Blips not to overlook

Posted by Butch Owens on January 31, 2013

Radar screenAs we venture forth into 2013, I thought it might be a good time to take a look at some items that should be on every administrator’s radar.  We all need to be developing a plan on how we will incorporate each into our schools.

Learning Management Systems

A learning management system (LMS) is a software application or Web-based technology used to plan, implement, and assess a specific learning process. Typically, a learning management system provides an instructor with a way to create and deliver content, monitor student participation, and assess student performance. A learning management system may also provide students with the ability to use interactive features such as threaded discussions, video conferencing, and discussion forums.  Read more.

Flipped Classrooms

Flip teaching (or flipped classroom) is a form of blended learning which encompasses any use of technology to leverage the learning in a classroom, so a teacher can spend more time interacting with students instead of lecturing. This is most commonly being done using teacher-created videos that students view outside of class time. It is also known as backwards classroom, reverse instruction, flipping the classroom, and reverse teaching.  Read more.


Bring your own device (also referred to as Bring your own technology (BYOT), Bring your own phone (BYOP), and Bring your own PC (BYOPC)) is a term that is frequently used to describe the policy of permitting employees to bring personally owned mobile devices (laptops, tablets, and smart phones) to their place of work and use those devices to access privileged company information and applications.[1] The term is also used to describe the same practice applied to students using personally owned devices in education settings.  Read more.


A massive open online course (MOOC) is a type of online course aimed at large-scale participation and open access via the web. MOOCs are a recent development in the area of distance education and a progression of the kind of open education ideals suggested by open educational resources. Examples include Khan Academy and free offerings from Stanford and MIT.  Read more.

Google Docs

Google Docs is a free web-based office suite offered by Google within its Google Drive service. It also was a storage service but has since been replaced by the before-mentioned Google Drive. It allows users to create and edit documents online while collaborating in real-time with other users. Google Docs combines the features of Writely and Spreadsheets with a presentation program incorporating technology designed by Tonic Systems.  Learn more.

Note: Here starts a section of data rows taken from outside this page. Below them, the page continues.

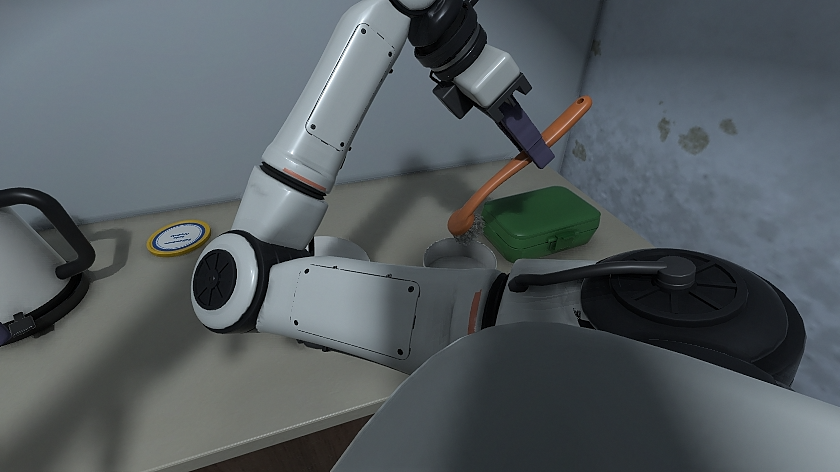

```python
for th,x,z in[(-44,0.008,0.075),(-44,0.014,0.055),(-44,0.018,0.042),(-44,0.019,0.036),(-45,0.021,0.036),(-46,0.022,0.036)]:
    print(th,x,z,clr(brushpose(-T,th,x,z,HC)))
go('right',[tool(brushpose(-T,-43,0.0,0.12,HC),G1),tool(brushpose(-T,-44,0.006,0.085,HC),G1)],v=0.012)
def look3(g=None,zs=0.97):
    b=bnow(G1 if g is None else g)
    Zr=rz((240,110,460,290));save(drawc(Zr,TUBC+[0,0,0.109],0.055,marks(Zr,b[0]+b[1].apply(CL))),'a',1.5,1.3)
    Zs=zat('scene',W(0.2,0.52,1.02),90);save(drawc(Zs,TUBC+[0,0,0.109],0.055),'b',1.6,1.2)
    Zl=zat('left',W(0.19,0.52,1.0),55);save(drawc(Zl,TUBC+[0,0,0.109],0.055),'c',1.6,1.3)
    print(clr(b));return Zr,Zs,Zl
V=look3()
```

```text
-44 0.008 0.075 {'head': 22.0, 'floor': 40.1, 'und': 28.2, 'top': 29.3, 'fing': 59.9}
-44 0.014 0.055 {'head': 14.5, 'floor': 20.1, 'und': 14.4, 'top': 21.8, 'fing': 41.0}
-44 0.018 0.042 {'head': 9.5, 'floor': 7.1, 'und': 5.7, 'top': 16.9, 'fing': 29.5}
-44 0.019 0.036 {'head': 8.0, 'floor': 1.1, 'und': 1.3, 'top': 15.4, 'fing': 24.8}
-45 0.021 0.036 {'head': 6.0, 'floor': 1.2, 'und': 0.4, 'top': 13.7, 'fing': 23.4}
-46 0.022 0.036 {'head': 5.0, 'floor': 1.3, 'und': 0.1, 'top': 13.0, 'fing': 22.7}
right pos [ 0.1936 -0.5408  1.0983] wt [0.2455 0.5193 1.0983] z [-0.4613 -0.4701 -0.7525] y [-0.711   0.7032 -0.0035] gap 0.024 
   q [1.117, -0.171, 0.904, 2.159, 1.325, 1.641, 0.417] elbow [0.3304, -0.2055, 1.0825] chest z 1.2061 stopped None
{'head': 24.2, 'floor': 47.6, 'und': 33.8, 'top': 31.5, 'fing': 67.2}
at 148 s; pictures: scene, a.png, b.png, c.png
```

California Student Bill of Rights Initiative

The California Student Bill of Rights Initiative did not make the ballot last November, but had it qualified for the ballot and been approved by the state’s voters, it would have:

  • Authorized school districts, county offices of education, and charter schools to claim average daily attendance funding for student participation in approved online courses.
  • Authorized school districts to contract with public and private providers to deliver online courses taught by credentialed teachers.
  • Allowed students to take online courses offered by any school district, regardless of student’s residence.
  • Provided students access to courses required for admission to state universities.
  • Established the “California Diploma”, which would have demonstrated completion of courses required for University of California and California State University admission.

If students need flexibility in their schedule or a teacher in another district has a great online course, students will definitely seek out that option if available—and the ADA would follow the student for that course. Students will no longer be held hostage to what their local district, school or individual teacher of a course is offering.

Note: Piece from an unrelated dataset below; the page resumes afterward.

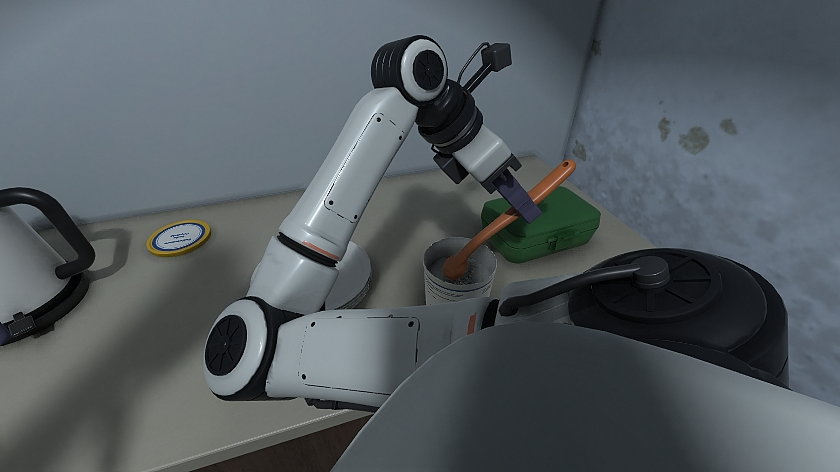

Huffington article on California online bill of rights
Click image above to read this Huffington post article.

Personal Learning Networks

A personal learning network (PLN) is an informal learning network that consists of the people a learner interacts with and derives knowledge from in a personal learning environment. In a PLN, a person makes a connection with another person with the specific intent that some type of learning will occur because of that connection.  Read more.

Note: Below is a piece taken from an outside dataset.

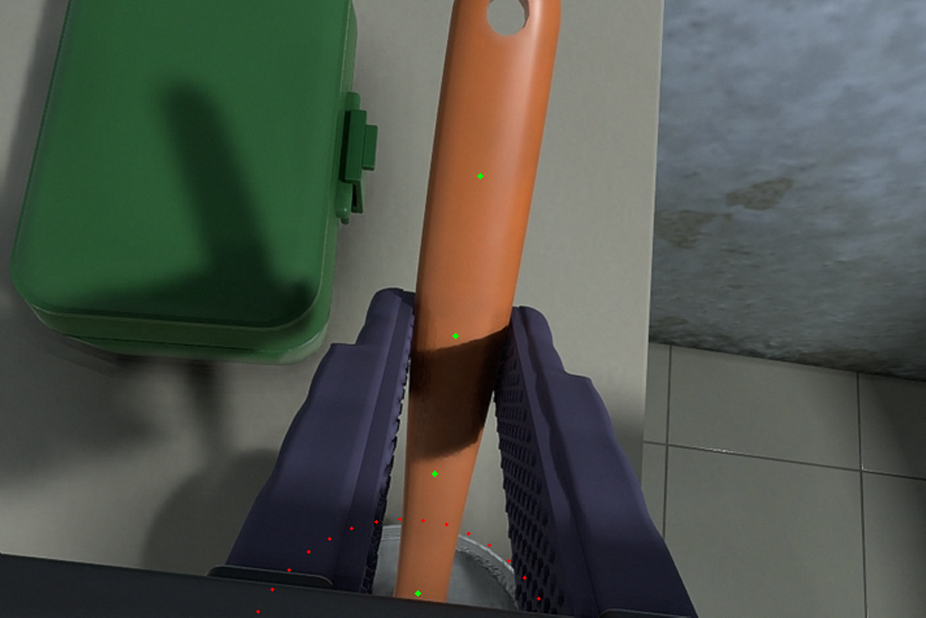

Sir Ken Robinson: Changing Educational Paradigms

This is a great 11 minute video by Sir Ken Robinson to open up the dialog about the need to change and adapt our schools to meet the needs of students today and into the future. Pay particular attention to the section on divergent thinking. As Sir Ken points out this is one of the most important traits students will need to be successful in our changing world.  Learn more.

A Question

Let me finish by posing a question. If students truly have a choice about what courses they take and where they take them, will they choose to stay enrolled in a course that is textbook-driven and without access to technology or any expectation to use technology to produce evidence of their learning? Or would they choose a hybrid or blended course with online,24/7, access to highly interactive threaded discussions, media rich resources, and the ability to schedule the class around other commitments and activities?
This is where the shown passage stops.